Вечером того же дня он писал Нине: «…по твоим письмам вижу, что у вас там скучно. Ну ничего, недолго — я же еду на фронт. Значит, победа не за горами!..»

Горячему желанию встретиться с врагом в открытом бою были подчинены все Володины чувства. Его единственным стремлением стало как можно скорей получить назначение. Но в инспекции ВВС, учитывая несовершеннолетний возраст летчика, с отправкой на фронт решили повременить.

Заглядывая в госпиталь к брату, Володя подробно расспрашивал его о воздушных боях, откровенно завидовал, что Степану уже пришлось совершать боевые вылеты.

Как-то, рассказывая о трудных боях за столицу, Степан показал брату свою фронтовую карту, на которой значились не только предместья и окраины, но и сам город.

Красная площадь, Кремль, Ленинские горы, радиомачта. Это были уже не достопримечательности, а характерные ориентиры, вполне определенные высоты с отметками.

— А помнишь наши походы с Тихоном Николаевичем к Бородино, по местам боевой славы? — спросил Степан. — Багратионовы флеши, Шевардинский редут?

Володя оживился:

— Как же! Поезд отправлялся с Белорусского вокзала в час ночи, в половине пятого — прибытие на станцию Можайск. Дальше — с песнями в походной колонне до села Бородино. Сверка карт с местностью, привалы.

— И столетний тополь перед батареей Раевского! Он сейчас тоже характерный ориентир на пятиверстке.

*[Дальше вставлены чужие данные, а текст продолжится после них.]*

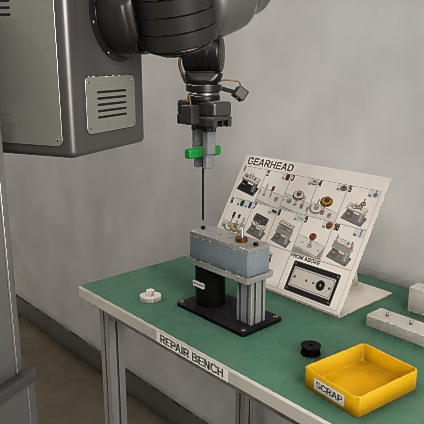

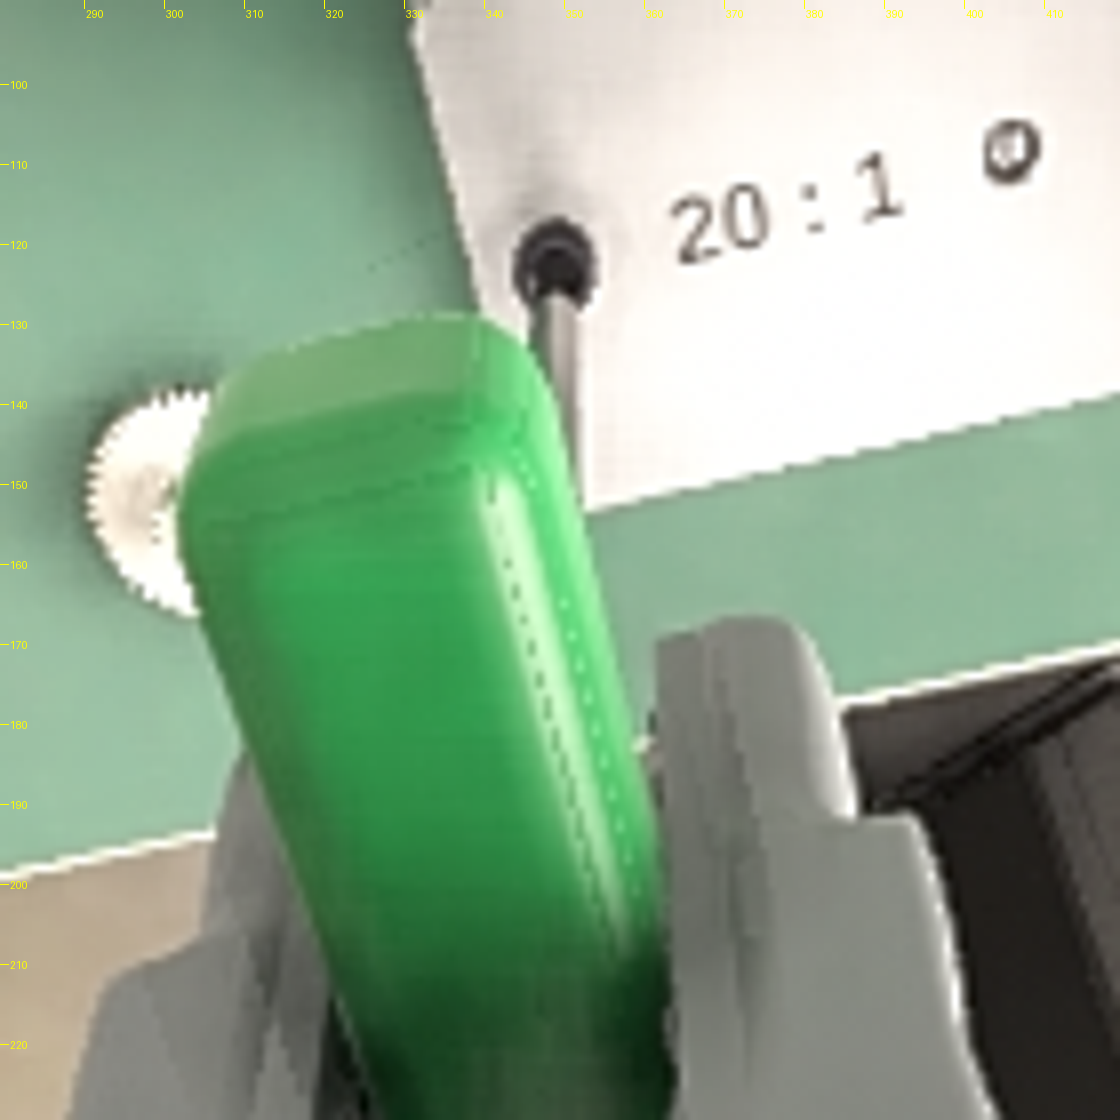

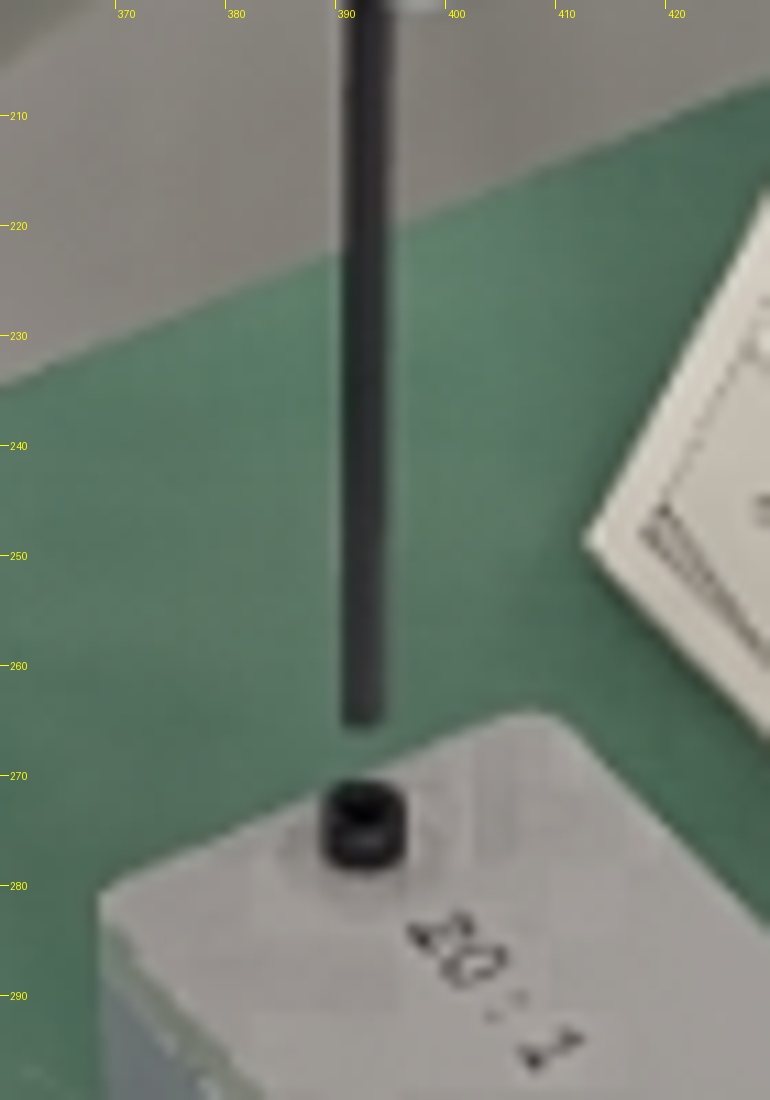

Бородино… В одном из полетов на прикрытие танковых колонн Степан прошел парой над знаменитым полем. Издали, занесенное снегом, оно искрилось и играло на солнце. Как и много лет назад, по всему горизонту синела линия лесов. Но вот показались противотанковые рвы, надолбы, черные ленты окопов. Горестный вид открывался сверху: пепелища сгоревших деревень, развалины исторических памятников… Мысли о прошлом и сегодняшнем дне слились воедино. Гневом отозвались сердца.

— Закончится война, обязательно соберемся с Тихоном Николаевичем и пройдем старыми маршрутами. Вспомним все. А сейчас, Степа, выздоравливай скорей! К нам «харрикейнов» из Англии пригнали. Надо их освоить.

Прихрамывая, Степан проводил брата до выхода из больницы. На прощание крепко пожал руку и шутя пригрозил:

— Я скоро вернусь. А ты смотри там: не устраивай больше над аэродромом цирковых выступлений. А то получишь!..

Володя вытянулся по-военному, весело ответил Степану:

— Есть! Только учти по-братски: без сетки я работаю не для цирка…


Английский истребитель «харрикейн», с толстым профилем крыла, вооруженный малокалиберными пулеметами, сразу же не понравился летчикам. «На нем только молоко возить. Чувствуешь себя вроде второго пилота на бомбардировщике», — ворчали они.

У «харрикейна» и в самом деле было немало особенностей. На земле, например, при рулении он нередко становился на нос. Чтобы предотвратить капотирование, для равновесия кто-нибудь повисал на хвосте самолета.